Show that the second derivative $\Gamma''(x)$ is positive when $x>0$

Question

Let $\Gamma(x)=\int_0^{\infty}t^{z-1}e^{-t}dt$.

I know that the first derivative is positive, since $\Gamma(x)$ is increasing when $x>0$, but I don't know how to show that the second derivative is positive without calculating it, something which we have not yet learned to do. Plotting out $x!$ shows that $\Gamma$ is concave up, and has a positive second derivative, but I don't know how to formulate a formal proof.

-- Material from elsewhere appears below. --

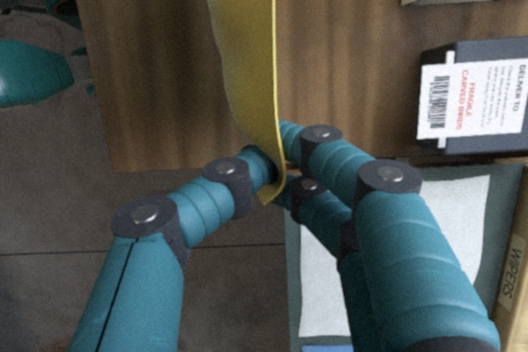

Would it suffice to say $\Gamma(x+2)-\Gamma(x+1)>\Gamma(x+1)-\Gamma(x)$, $\forall x>0$, and $\Gamma$ is increasing at an increasing rate?

Answer 1

If you define $$\Gamma(x) = \int_0^\infty t^{x-1} e^{-t}\; dt$$ then $$\Gamma''(x) = \int_0^\infty t^{x-1} \ln(t)^2 e^{-t}\; dt > 0$$

BTW, it's not true that $\Gamma'(x) > 0$ for $x > 0$. $\Gamma$ has a minimum at approximately $1.4616321449683623413$.

Answer 2

We know that $\log\Gamma(x)$ is convex on $\mathbb{R}^+$ due to the Bohr-Mollerup theorem.

So $\Gamma(x)$ is a convex function on $\mathbb{R}^+$ as the exponential of a convex function, and $\Gamma''(x)\geq 0$.